Sprachpoetische Rede mit blumigen Bildern
Sehr poetisch, ja im wahrsten Sinn des Wortes blumig, gestaltete Muhammad Jijeh seine Rede. In der deutschsprachigen Version liest sich das gleich zu Beginn so: „Der Ursprung jeder Pflanze ist ein Same, somit ist auch der Mensch der Same im menschlichen Boden und in der zivilisierten menschlichen Gesellschaft. So, wie der Same eine Umgebung und einen geeigneten Boden braucht, braucht auch der Mensch eine geeignete Umgebung, um sich entfalten zu können, um ein wertvolles Mitglied der Gemeinschaft zu werden und um wirksam in der menschlichen Zivilisation zu sein.“
Der 20-jährige Schüler der Handelsakademie in Bruck an der Leitha (NÖ) wuchs im syrischen Aleppo auf: „Ich als Mitglied dieser menschlichen Gesellschaft hatte in meinem Heimatland Syrien nie die Gelegenheit, dieses produktive Individuum in der zivilisierten Gesellschaft zu sein, da dort jahrelang Krieg herrschte. … Die Windrichtung war gegen meinen Weg, die Bedingungen verhinderten mein Wachstum und die Umwelt verletzte mich. So überließ ich mich dem Spiel des Windes! Ich fasste den Entschluss, auszuwandern und nach einem geeigneten Klima zu suchen.

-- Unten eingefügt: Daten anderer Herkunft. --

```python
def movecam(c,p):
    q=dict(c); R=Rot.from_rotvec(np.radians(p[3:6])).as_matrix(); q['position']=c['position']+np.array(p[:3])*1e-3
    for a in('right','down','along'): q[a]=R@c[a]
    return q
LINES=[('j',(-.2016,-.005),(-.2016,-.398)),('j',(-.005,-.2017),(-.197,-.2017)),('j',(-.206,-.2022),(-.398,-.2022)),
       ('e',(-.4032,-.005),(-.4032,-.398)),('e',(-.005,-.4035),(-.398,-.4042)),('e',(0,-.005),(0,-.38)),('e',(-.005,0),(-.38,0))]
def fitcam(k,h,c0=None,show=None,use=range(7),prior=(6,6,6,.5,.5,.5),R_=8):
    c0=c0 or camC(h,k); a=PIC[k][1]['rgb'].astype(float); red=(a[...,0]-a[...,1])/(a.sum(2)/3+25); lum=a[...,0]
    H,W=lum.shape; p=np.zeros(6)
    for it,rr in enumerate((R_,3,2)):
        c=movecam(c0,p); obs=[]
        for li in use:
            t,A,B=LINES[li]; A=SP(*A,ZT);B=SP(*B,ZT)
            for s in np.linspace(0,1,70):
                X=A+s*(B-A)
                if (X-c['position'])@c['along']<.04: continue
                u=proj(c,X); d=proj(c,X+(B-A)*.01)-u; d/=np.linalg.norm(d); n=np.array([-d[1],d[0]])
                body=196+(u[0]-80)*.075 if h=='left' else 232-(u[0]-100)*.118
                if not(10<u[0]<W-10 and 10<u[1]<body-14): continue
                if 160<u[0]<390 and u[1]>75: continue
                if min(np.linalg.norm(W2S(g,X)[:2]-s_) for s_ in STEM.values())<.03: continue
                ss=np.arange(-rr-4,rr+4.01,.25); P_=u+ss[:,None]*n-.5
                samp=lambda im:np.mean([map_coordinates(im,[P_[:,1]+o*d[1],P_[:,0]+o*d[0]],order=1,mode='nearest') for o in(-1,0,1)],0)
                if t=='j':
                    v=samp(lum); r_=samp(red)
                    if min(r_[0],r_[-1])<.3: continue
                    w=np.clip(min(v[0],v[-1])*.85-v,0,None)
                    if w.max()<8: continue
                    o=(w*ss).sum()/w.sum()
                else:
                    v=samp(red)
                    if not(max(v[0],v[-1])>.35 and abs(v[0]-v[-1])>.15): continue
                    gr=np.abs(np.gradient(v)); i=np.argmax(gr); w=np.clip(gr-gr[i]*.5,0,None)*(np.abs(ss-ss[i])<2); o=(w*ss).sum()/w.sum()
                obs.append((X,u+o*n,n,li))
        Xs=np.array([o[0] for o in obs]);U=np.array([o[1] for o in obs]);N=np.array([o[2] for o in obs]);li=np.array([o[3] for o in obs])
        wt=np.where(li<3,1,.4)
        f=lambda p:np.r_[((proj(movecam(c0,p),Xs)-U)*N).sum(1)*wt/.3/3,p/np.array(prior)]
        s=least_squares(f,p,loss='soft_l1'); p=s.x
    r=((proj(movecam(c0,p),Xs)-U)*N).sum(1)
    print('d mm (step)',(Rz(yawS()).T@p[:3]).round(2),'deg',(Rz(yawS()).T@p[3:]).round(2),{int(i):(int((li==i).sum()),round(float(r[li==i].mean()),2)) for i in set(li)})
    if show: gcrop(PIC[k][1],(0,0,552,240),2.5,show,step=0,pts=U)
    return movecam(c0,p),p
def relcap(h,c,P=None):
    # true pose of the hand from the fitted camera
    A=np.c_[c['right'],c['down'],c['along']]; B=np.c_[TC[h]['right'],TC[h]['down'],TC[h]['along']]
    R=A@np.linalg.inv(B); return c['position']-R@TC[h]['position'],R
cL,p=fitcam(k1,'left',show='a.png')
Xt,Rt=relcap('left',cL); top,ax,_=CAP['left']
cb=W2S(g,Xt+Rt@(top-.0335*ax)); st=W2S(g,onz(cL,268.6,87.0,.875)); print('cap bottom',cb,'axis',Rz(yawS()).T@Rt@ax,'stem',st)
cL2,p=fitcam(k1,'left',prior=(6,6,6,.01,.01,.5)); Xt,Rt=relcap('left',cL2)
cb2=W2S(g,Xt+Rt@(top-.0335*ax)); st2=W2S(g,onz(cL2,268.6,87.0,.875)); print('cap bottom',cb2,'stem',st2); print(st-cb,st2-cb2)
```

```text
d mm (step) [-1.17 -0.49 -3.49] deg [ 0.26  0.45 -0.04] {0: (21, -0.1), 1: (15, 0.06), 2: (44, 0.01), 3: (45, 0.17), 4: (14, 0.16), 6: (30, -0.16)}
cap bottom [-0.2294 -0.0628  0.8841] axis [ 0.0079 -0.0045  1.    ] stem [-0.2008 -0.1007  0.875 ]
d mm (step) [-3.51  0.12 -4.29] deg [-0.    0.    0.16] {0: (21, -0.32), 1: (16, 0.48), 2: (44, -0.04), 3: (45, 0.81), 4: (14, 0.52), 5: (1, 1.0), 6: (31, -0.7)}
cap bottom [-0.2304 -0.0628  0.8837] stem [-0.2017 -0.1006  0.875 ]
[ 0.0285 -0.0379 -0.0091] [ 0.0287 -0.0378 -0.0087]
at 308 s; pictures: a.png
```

Wie es das Schicksal so wollte, trieb es mich in ein anderes Land, das Österreich genannt wird.“
Flucht nur mit dem Bruder
Als Jugendlicher flüchtete er – nur mit einem Bruder, die Eltern wollten nicht weg, da der Vater als Rechtsanwalt kaum Chancen in einem anderen Land, einem anderen Rechtssystem gesehen hat – über die Türkei, das Mittelmeer nach Griechenland und weiter nach Mitteleuropa.
Vor fünf Jahren landete er im niederösterreichischen Bruck/Leitha, besuchte einen Deutschkurs. Den besten winkte eine Aufnahme in die Handelsakademie. Dort besucht er nun die vierte, also die vorletzte Klasse. Seit drei Jahren, so erzählt er dem Kinder-KURIER, „lebe und wohne ich in Wien, fahre aber täglich nach Bruck in die Schule. Das sind ungefähr eineinhalb Stunden mit der Bahn in eine Richtung.“ Die Fahrzeit nutzt er oft zum Lesen, beim Rückweg auch um „gleich Hausübungen zu machen“.
Neue Blätter, neue Sprache
„So habe ich mich entschieden zu wachsen, das heißt eine Schule zu betreten. Das habe ich getan. Es ist mir gelungen und ich habe von dem Klima, das ich gesucht habe, profitiert. Dieses Klima wurde von den Österreicherinnen und Österreichern erzeugt. Hier bin ich dann gewachsen, habe neue Blätter bekommen und dadurch eine neue Sprache gelernt.“
In Syrien hatte er in der Schule natürlich Arabisch sowie „Englisch und Französisch“. Fallen ihm also Sprachen leicht? „Nicht vom Lernen in der Schule, nur durchs Anwenden, das Reden mit anderen. So bin ich auch in Englisch viel besser geworden, als ich es in der Schule in Aleppo war. Mein Deutsch hat sich neben dem Kurs vor allem dadurch verbbessert, dass ich es im Kontakt mit anderen Menschen verwendet habe.“
Medizin
Nach der HAK will der 20-Jährige studieren – aber nicht einschlägiges wie Wirtschaft, „sondern Medizin, weil ich anderen Menschen helfen will“.
In seiner Rede (Arabisch) sagt er auf Deutsch: „Ich verhehle nicht, dass ich mir folgende Frage gestellt habe. Soll ich in mein Heimatland zurückkehren, nachdem ich gewachsen bin, nachdem ich reif geworden bin? Erfülle ich damit die Loyalität meinem Vaterland gegenüber? Oder bleibe ich in dem Land, das mir meine Wachstumsmöglichkeit zur Verfügung gestellt hat? Und gebe ich damit meinem neuen Zuhause etwas zurück? Bin ich dort angekommen, um zu bleiben?
Nach sehr vielen Überlegungen, habe ich mich für diese Option entschieden. Ich will eine besondere Pflanze sein, die in einem neuen Land wächst, weil das das beste Klima für mich war und immer noch ist. Und so habe ich mich entschieden, hier zu bleiben."